CAPILARÍASE HEPÁTICA EM RATO DE TELHADO (RATTUS RATTUS) E O RISCO QUE REPRESENTA A SAÚDE PÚBLICA.
Maria Jeovânia Freire de Almeida-silva*1.;.; Cláudia Del Fava*1.; Márcia Maria Rebouças*1 Ana Eugênia de Carvalho Campos*1. *1Centro de Pesquisa e Desenvolvimento de Sanidade Animal e vegetal Instituto Biológico, Av. Conselheiro Rodrigues Alves 1252, Bairro Vila Mariana, CEP 04014-002, São Paulo/SP/Brasil; E-mail: biojeovana@yahoo.com.br
RESUMO
Capilariase hepática foi descrita pela primeira vez em 1850, no fígado de um rato segundo, Cross (1998).
O objetivo do presente trabalho é registrar a ocorrência de Capilaria hepática em fígados de ratos de telhados (Rattus rattus), demonstrando o perigo da presença desse parasito para a saúde pública.
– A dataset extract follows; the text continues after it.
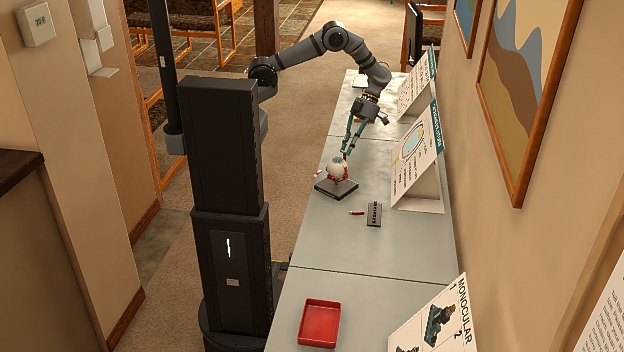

Observou-se ao exame microscópio que o fígado apresentava parasitas com cápsula de tecido conjuntivo e infiltrado mononuclear sendo que dos 28 animais necropsiados 24 estavam positivos. Pelos resultados obtidos apreende-se a importância do encontro desse parasito em ratos que frequentam residências e estabelecimentos comerciais pondo em risco as pessoas que moram ou trabalham nesses locais.
Palavras-chave: Capilaria hepática, rato de telhado, saúde publica.
INTRODUÇÃO
Capilaria hepática foi descrita pela primeira vez em 1850, no fígado de um rato segundo, Cross (1998). Desde então, tem sido descrita em muitas espécies de mamíferos, incluindo o homem (CHOE et al., 1993; KOHATSU et al., 1995). O mesmo é considerado um parasito primariamente de roedores (FREEMAN & WRIGHT, 1960; CROWELL et al., 1978) tendo sido relatado em Rattus norvegicus, R. rattus. Musmusculos e vários outros roedores silvestres (FREEMAN & WRIGHT, 1960; SOLOMON & HANDLEY, 1971; FARHANG-AZAD, 1977a; CONLOGUE et al., 1979). No Brasil, o parasitismo por C. hepática foi relatado em ratazanas (Ratttus norvegicus) (ARAÚJO, 1967; GALVÃO, 1981), rato dos telhados (R. rattus) (CHDEFFI et al.,1981), cães (VIANNA, 1954; SANTOS & BARROS, 1973; SILVEIRA et al., 1975), gatos (SANTOS & BARROS, 1973), caxinguelê (Sciurus aestuans) (Freitas & Lent, 1936 apud VIANNA, 1954), & caititu (Tayassu tajacu) (MANDORINO & REBOUÇAS, 1991). A infecção se dá pela ingestão de ovos embrionados que eclodem no ceco, liberando larvas que migram pelo sistema porta até o fígado onde são encontrados os helmintos adultos e ovos
O objetivo do presente trabalho é registrar a ocorrência de C. hepática em fígados de ratos de telhados (Rattus rattus), demonstrando o perigo da presença desse parasito para a saúde pública.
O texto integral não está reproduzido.